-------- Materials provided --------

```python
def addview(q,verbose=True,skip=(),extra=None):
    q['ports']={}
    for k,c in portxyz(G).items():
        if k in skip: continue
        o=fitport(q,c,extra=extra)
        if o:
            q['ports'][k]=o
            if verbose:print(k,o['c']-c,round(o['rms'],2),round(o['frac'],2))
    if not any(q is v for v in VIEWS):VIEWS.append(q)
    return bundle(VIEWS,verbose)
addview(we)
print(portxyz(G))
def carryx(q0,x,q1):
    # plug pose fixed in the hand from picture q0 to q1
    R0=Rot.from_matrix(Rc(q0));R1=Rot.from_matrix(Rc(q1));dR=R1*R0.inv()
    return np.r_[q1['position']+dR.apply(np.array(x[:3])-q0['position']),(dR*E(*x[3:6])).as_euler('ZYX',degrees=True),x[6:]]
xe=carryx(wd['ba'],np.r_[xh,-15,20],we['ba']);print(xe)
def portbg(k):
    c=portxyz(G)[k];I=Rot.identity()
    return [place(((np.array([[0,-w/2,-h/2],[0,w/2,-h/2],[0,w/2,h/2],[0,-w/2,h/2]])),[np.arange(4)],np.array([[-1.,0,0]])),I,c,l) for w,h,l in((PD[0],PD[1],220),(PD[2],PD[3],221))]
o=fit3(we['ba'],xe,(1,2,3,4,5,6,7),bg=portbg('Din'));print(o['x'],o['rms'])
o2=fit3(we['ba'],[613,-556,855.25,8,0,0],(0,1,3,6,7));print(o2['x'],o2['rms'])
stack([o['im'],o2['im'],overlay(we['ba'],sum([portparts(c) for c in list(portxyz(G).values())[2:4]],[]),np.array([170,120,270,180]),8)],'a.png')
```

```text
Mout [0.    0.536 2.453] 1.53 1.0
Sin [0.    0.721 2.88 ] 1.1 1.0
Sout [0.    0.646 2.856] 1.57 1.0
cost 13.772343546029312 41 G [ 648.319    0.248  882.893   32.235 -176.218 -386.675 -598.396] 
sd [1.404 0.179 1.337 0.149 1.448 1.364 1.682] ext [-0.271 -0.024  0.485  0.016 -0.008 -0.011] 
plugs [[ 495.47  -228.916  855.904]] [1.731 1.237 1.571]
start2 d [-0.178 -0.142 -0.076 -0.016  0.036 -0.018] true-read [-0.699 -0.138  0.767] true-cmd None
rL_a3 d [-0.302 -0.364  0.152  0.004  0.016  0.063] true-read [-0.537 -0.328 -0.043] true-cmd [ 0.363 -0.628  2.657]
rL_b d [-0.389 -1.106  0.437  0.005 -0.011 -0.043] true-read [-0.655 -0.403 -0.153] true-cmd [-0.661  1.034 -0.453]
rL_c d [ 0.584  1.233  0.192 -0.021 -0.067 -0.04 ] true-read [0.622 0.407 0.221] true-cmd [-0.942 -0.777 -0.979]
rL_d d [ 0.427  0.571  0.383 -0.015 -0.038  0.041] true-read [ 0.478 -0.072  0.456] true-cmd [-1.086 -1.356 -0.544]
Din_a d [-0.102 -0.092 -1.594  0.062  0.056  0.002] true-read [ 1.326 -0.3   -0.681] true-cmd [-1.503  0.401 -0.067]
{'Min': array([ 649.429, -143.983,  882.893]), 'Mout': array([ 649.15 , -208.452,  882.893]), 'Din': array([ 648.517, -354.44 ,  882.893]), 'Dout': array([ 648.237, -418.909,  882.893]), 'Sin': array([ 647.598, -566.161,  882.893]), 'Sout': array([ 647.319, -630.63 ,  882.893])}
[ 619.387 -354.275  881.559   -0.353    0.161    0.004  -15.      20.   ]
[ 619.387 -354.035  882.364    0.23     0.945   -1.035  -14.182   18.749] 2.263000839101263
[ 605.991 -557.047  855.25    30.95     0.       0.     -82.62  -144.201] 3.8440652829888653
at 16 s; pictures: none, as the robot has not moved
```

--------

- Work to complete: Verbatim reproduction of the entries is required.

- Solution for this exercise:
```python
def addview(q,verbose=True,skip=(),extra=None):
    q['ports']={}
    for k,c in portxyz(G).items():
        if k in skip: continue
        o=fitport(q,c,extra=extra)
        if o:
            q['ports'][k]=o
            if verbose:print(k,o['c']-c,round(o['rms'],2),round(o['frac'],2))
    if not any(q is v for v in VIEWS):VIEWS.append(q)
    return bundle(VIEWS,verbose)
addview(we)
print(portxyz(G))
def carryx(q0,x,q1):
    # plug pose fixed in the hand from picture q0 to q1
    R0=Rot.from_matrix(Rc(q0));R1=Rot.from_matrix(Rc(q1));dR=R1*R0.inv()
    return np.r_[q1['position']+dR.apply(np.array(x[:3])-q0['position']),(dR*E(*x[3:6])).as_euler('ZYX',degrees=True),x[6:]]
xe=carryx(wd['ba'],np.r_[xh,-15,20],we['ba']);print(xe)
def portbg(k):
    c=portxyz(G)[k];I=Rot.identity()
    return [place(((np.array([[0,-w/2,-h/2],[0,w/2,-h/2],[0,w/2,h/2],[0,-w/2,h/2]])),[np.arange(4)],np.array([[-1.,0,0]])),I,c,l) for w,h,l in((PD[0],PD[1],220),(PD[2],PD[3],221))]
o=fit3(we['ba'],xe,(1,2,3,4,5,6,7),bg=portbg('Din'));print(o['x'],o['rms'])
o2=fit3(we['ba'],[613,-556,855.25,8,0,0],(0,1,3,6,7));print(o2['x'],o2['rms'])
stack([o['im'],o2['im'],overlay(we['ba'],sum([portparts(c) for c in list(portxyz(G).values())[2:4]],[]),np.array([170,120,270,180]),8)],'a.png')
```

```text
Mout [0.    0.536 2.453] 1.53 1.0
Sin [0.    0.721 2.88 ] 1.1 1.0
Sout [0.    0.646 2.856] 1.57 1.0
cost 13.772343546029312 41 G [ 648.319    0.248  882.893   32.235 -176.218 -386.675 -598.396] 
sd [1.404 0.179 1.337 0.149 1.448 1.364 1.682] ext [-0.271 -0.024  0.485  0.016 -0.008 -0.011] 
plugs [[ 495.47  -228.916  855.904]] [1.731 1.237 1.571]
start2 d [-0.178 -0.142 -0.076 -0.016  0.036 -0.018] true-read [-0.699 -0.138  0.767] true-cmd None
rL_a3 d [-0.302 -0.364  0.152  0.004  0.016  0.063] true-read [-0.537 -0.328 -0.043] true-cmd [ 0.363 -0.628  2.657]
rL_b d [-0.389 -1.106  0.437  0.005 -0.011 -0.043] true-read [-0.655 -0.403 -0.153] true-cmd [-0.661  1.034 -0.453]
rL_c d [ 0.584  1.233  0.192 -0.021 -0.067 -0.04 ] true-read [0.622 0.407 0.221] true-cmd [-0.942 -0.777 -0.979]
rL_d d [ 0.427  0.571  0.383 -0.015 -0.038  0.041] true-read [ 0.478 -0.072  0.456] true-cmd [-1.086 -1.356 -0.544]
Din_a d [-0.102 -0.092 -1.594  0.062  0.056  0.002] true-read [ 1.326 -0.3   -0.681] true-cmd [-1.503  0.401 -0.067]
{'Min': array([ 649.429, -143.983,  882.893]), 'Mout': array([ 649.15 , -208.452,  882.893]), 'Din': array([ 648.517, -354.44 ,  882.893]), 'Dout': array([ 648.237, -418.909,  882.893]), 'Sin': array([ 647.598, -566.161,  882.893]), 'Sout': array([ 647.319, -630.63 ,  882.893])}
[ 619.387 -354.275  881.559   -0.353    0.161    0.004  -15.      20.   ]
[ 619.387 -354.035  882.364    0.23     0.945   -1.035  -14.182   18.749] 2.263000839101263
[ 605.991 -557.047  855.25    30.95     0.       0.     -82.62  -144.201] 3.8440652829888653
at 16 s; pictures: none, as the robot has not moved
```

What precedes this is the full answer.